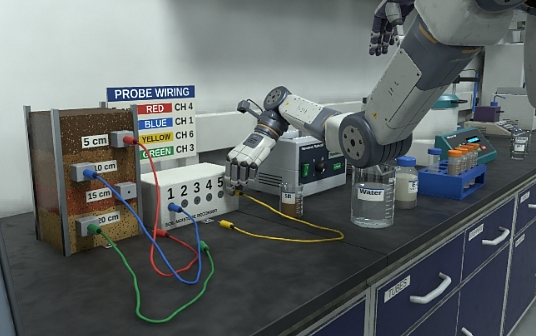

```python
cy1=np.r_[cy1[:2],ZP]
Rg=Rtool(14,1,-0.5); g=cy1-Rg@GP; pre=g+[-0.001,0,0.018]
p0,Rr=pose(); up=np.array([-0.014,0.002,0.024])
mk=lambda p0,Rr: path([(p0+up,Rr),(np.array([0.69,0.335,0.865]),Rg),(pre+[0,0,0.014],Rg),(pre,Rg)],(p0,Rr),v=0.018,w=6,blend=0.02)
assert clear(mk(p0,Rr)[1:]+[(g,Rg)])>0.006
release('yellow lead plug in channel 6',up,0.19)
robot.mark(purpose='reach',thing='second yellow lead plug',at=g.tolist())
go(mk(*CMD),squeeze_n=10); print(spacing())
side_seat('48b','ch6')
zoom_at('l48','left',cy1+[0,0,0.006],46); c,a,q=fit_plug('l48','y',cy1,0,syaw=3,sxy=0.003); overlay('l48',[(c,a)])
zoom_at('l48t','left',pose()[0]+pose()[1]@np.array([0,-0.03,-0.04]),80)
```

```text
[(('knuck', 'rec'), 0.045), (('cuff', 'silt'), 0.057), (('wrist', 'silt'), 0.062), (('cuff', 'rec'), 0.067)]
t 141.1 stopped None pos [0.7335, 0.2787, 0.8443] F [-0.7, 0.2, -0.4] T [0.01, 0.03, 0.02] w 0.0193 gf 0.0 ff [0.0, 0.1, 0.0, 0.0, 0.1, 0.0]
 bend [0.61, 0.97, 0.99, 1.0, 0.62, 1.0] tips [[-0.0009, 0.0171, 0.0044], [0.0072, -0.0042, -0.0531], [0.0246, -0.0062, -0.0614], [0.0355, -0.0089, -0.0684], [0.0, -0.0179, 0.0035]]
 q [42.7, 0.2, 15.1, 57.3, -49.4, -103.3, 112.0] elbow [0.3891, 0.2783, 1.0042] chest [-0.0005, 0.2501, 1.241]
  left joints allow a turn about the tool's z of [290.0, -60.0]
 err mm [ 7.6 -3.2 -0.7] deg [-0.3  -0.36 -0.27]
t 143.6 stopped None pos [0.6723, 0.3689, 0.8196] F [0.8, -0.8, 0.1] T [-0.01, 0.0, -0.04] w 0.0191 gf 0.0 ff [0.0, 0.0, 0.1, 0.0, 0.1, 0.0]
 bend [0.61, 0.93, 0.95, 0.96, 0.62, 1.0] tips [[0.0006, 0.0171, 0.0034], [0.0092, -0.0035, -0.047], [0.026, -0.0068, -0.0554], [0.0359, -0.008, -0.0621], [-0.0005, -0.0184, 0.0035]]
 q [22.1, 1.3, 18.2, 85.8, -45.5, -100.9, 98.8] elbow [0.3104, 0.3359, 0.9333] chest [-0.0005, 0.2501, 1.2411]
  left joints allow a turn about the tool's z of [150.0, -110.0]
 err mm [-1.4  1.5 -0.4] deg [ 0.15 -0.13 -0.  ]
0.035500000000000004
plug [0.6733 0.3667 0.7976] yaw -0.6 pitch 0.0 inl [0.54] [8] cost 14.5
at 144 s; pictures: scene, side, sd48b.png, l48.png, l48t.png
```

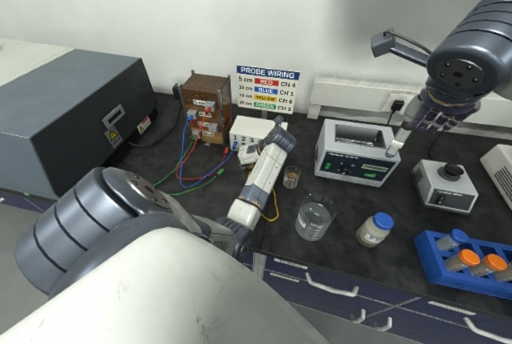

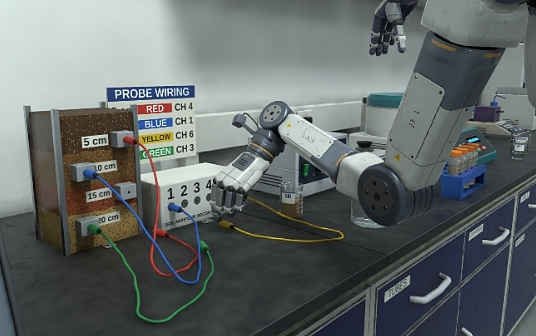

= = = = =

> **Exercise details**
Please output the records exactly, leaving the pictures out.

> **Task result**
```python
cy1=np.r_[cy1[:2],ZP]
Rg=Rtool(14,1,-0.5); g=cy1-Rg@GP; pre=g+[-0.001,0,0.018]
p0,Rr=pose(); up=np.array([-0.014,0.002,0.024])
mk=lambda p0,Rr: path([(p0+up,Rr),(np.array([0.69,0.335,0.865]),Rg),(pre+[0,0,0.014],Rg),(pre,Rg)],(p0,Rr),v=0.018,w=6,blend=0.02)
assert clear(mk(p0,Rr)[1:]+[(g,Rg)])>0.006
release('yellow lead plug in channel 6',up,0.19)
robot.mark(purpose='reach',thing='second yellow lead plug',at=g.tolist())
go(mk(*CMD),squeeze_n=10); print(spacing())
side_seat('48b','ch6')
zoom_at('l48','left',cy1+[0,0,0.006],46); c,a,q=fit_plug('l48','y',cy1,0,syaw=3,sxy=0.003); overlay('l48',[(c,a)])
zoom_at('l48t','left',pose()[0]+pose()[1]@np.array([0,-0.03,-0.04]),80)
```

```text
[(('knuck', 'rec'), 0.045), (('cuff', 'silt'), 0.057), (('wrist', 'silt'), 0.062), (('cuff', 'rec'), 0.067)]
t 141.1 stopped None pos [0.7335, 0.2787, 0.8443] F [-0.7, 0.2, -0.4] T [0.01, 0.03, 0.02] w 0.0193 gf 0.0 ff [0.0, 0.1, 0.0, 0.0, 0.1, 0.0]
 bend [0.61, 0.97, 0.99, 1.0, 0.62, 1.0] tips [[-0.0009, 0.0171, 0.0044], [0.0072, -0.0042, -0.0531], [0.0246, -0.0062, -0.0614], [0.0355, -0.0089, -0.0684], [0.0, -0.0179, 0.0035]]
 q [42.7, 0.2, 15.1, 57.3, -49.4, -103.3, 112.0] elbow [0.3891, 0.2783, 1.0042] chest [-0.0005, 0.2501, 1.241]
  left joints allow a turn about the tool's z of [290.0, -60.0]
 err mm [ 7.6 -3.2 -0.7] deg [-0.3  -0.36 -0.27]
t 143.6 stopped None pos [0.6723, 0.3689, 0.8196] F [0.8, -0.8, 0.1] T [-0.01, 0.0, -0.04] w 0.0191 gf 0.0 ff [0.0, 0.0, 0.1, 0.0, 0.1, 0.0]
 bend [0.61, 0.93, 0.95, 0.96, 0.62, 1.0] tips [[0.0006, 0.0171, 0.0034], [0.0092, -0.0035, -0.047], [0.026, -0.0068, -0.0554], [0.0359, -0.008, -0.0621], [-0.0005, -0.0184, 0.0035]]
 q [22.1, 1.3, 18.2, 85.8, -45.5, -100.9, 98.8] elbow [0.3104, 0.3359, 0.9333] chest [-0.0005, 0.2501, 1.2411]
  left joints allow a turn about the tool's z of [150.0, -110.0]
 err mm [-1.4  1.5 -0.4] deg [ 0.15 -0.13 -0.  ]
0.035500000000000004
plug [0.6733 0.3667 0.7976] yaw -0.6 pitch 0.0 inl [0.54] [8] cost 14.5
at 144 s; pictures: scene, side, sd48b.png, l48.png, l48t.png
```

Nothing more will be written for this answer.